Because P&C insurers allocate a significant portion of their assets to high-quality bonds, they provide their stockholders like Buffett with inherent downside protection. Remaining assets are invested in highly liquid equities and cash. Unlike investments made by most operating companies in depreciating capital equipment, R&D, inventory and other sunk costs, investments in marketable securities retain value on the balance sheet until they are redeemed at maturity or sold at prevailing market prices. These investments are owned by the P&C insurer just like a mutual fund would own bonds and stocks. Furthermore, if a P&C insurer is underwriting profitably, it does not have to subsidize its underwriting losses with forced investment sales; it can put itself in a position to hold a portion of its investments in compounding equities ad infinitum.



When Buffett invested in a P&C insurer, he gained exposure to insurance risk, which has very little correlation with financial markets. This lack of correlation of insurance risk is highly attractive in two ways: first, as a source of additional, non-correlated returns and, second, as a source of non-recourse, non-correlated funding. All of these benefits work in tandem to generate a higher base of non-correlated returns for investors in P&C insurance companies, but only if underwriting is consistently profitable.

Additional, non-correlated returns: Underwriting profits provide incremental returns via the successful management of insurance risk that has little correlation with investment returns achieved by P&C insurers in their bond and stock portfolios.

As mentioned above, insurance premiums partially fund investment purchases made by P&C insurers, increasing their AUM and juicing their investment returns.

Non-recourse funding: As long as underwriting is consistently profitable, the providers of this premium funding, i.e. the policyholders, have no recourse to the assets purchased with the premiums they paid. Contrast this with traditional debt and margin providers who have full recourse to investments purchased with their capital, having the ability to force liquidations and issue margin calls when the value of their collateral falls too low. 

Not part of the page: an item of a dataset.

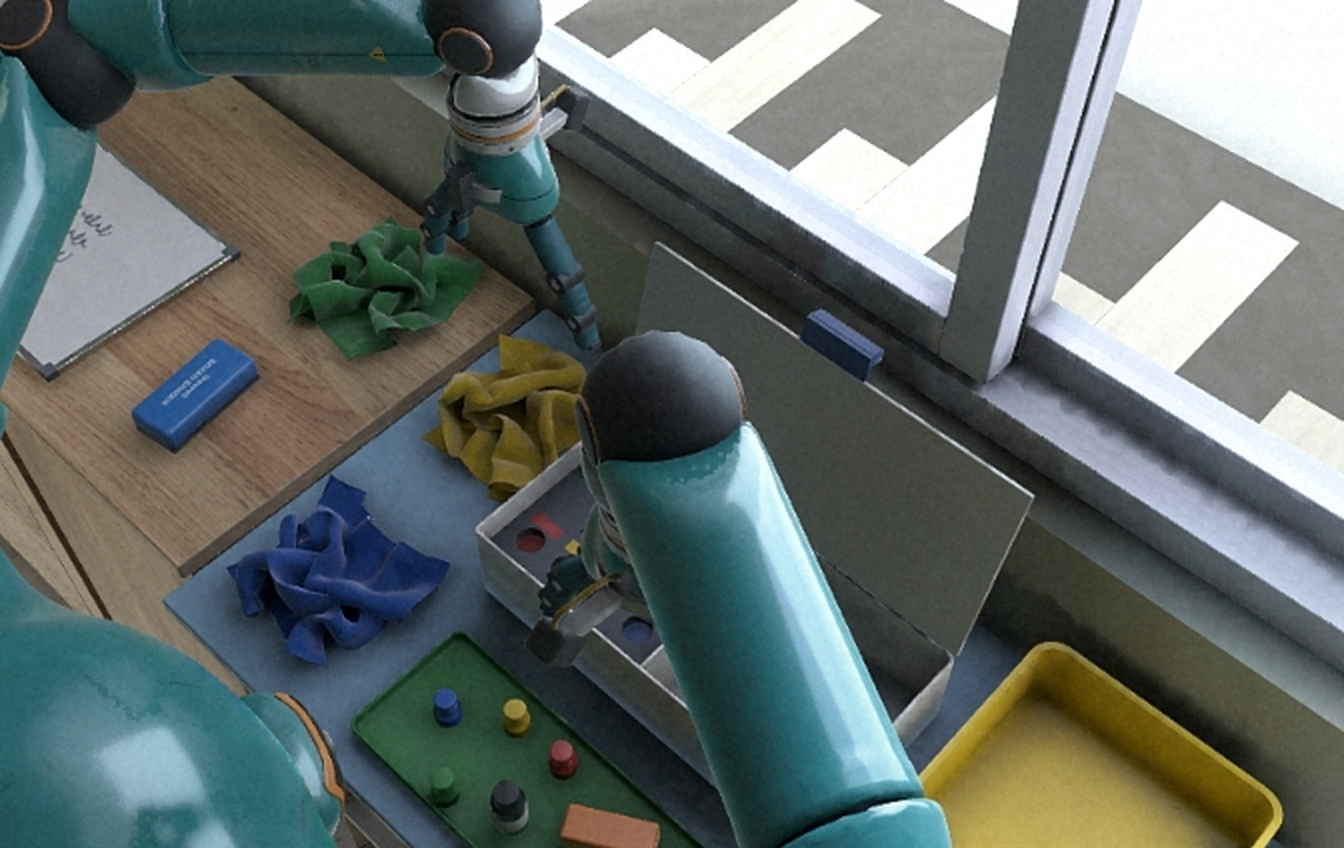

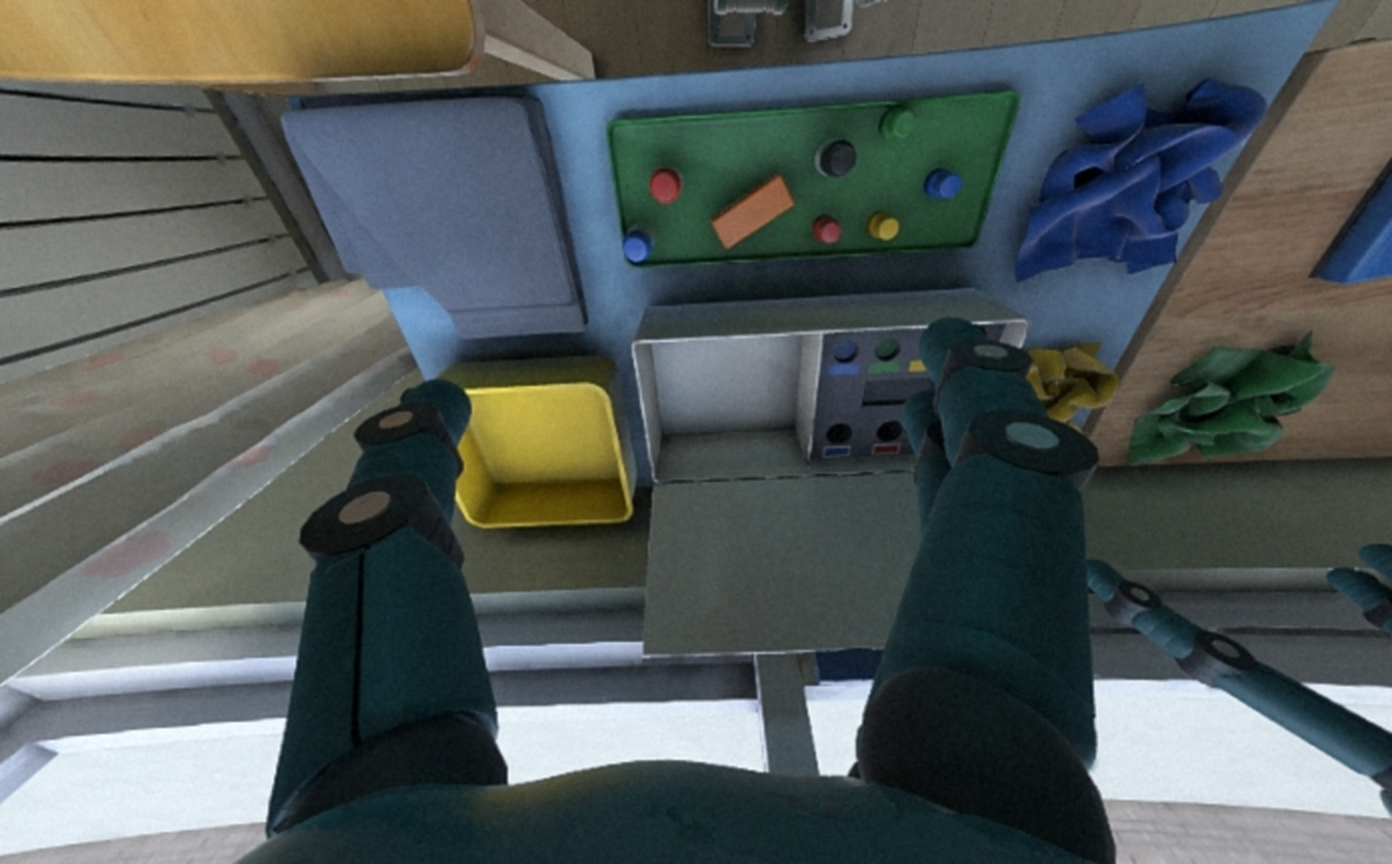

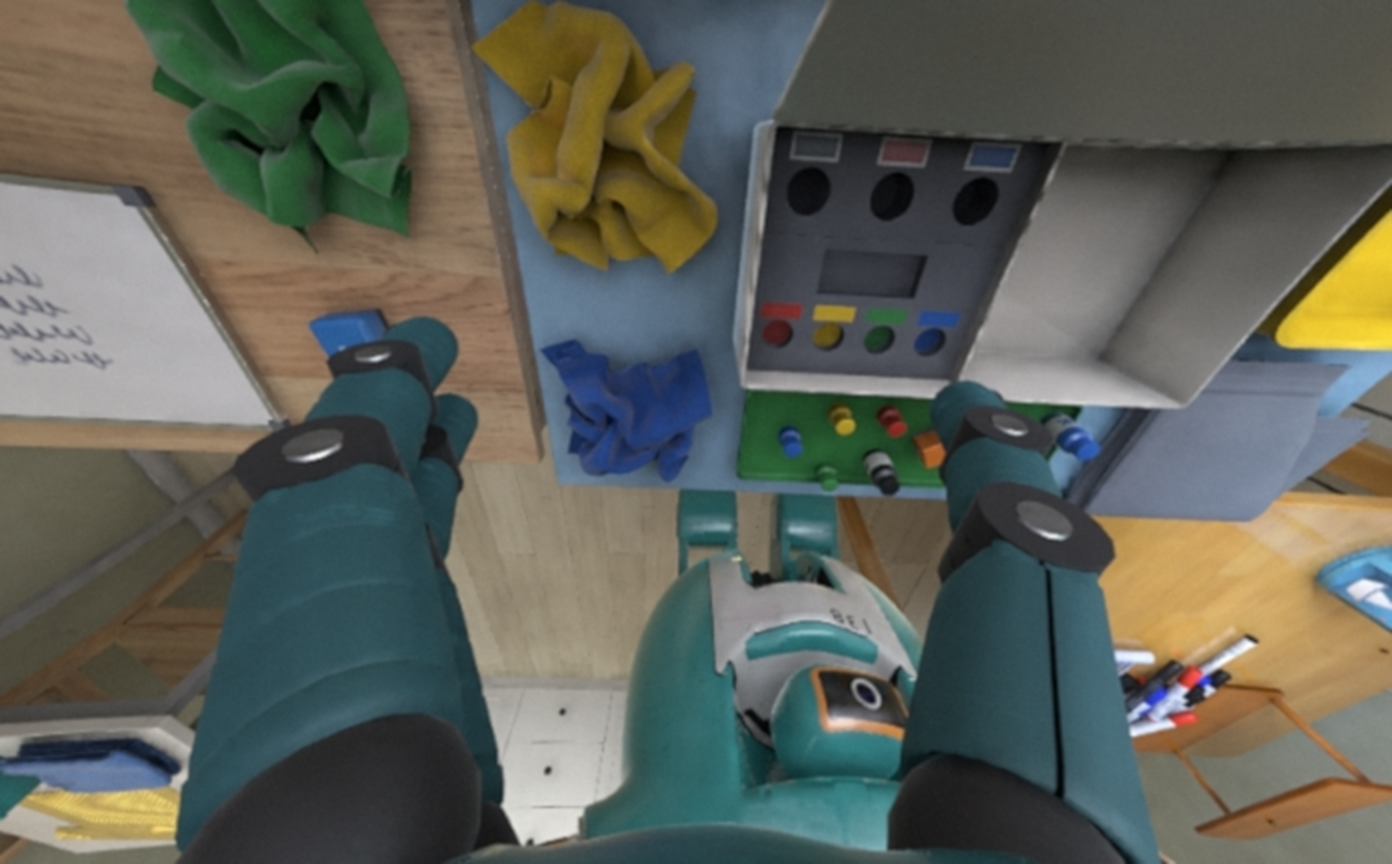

Non-correlated funding: Credit conditions and investor appetite have little bearing on the amount of insurance premiums available for funding investment purchases. P&C insurers can continue to source premium funding and invest when access to (borrowed) capital has become non-existent for most investors, during credit crunches and equity sell-offs, exactly when investments are most attractively valued.

All of the above non-correlated yet return-enhancing benefits can be enjoyed by a P&C insurer if it underwrites profitably. However, very few P&C insurers underwrite profitably on a consistent basis.



Our expertise consists of finding the select few P&C insurance carriers that will underwrite profitably on a consistent basis for many years to come. By doing so, we will be owning companies that have put themselves in the best possible position to enjoy the 3 benefits mentioned above that made Berkshire Hathaway immensely successful and Warren Buffett the wealthiest individual of our generation.

Nevertheless, for almost all of the past 38 years, NICO has been a star performer. Indeed, had we not made this acquisition, Berkshire would be lucky to be worth HALF of what it is today.
— Warren Buffett, 2004 annual letter, referencing Berkshire's purchase of its first insurance company NICO for $8.6 million in 1967. Berkshire is worth almost $400 billion today.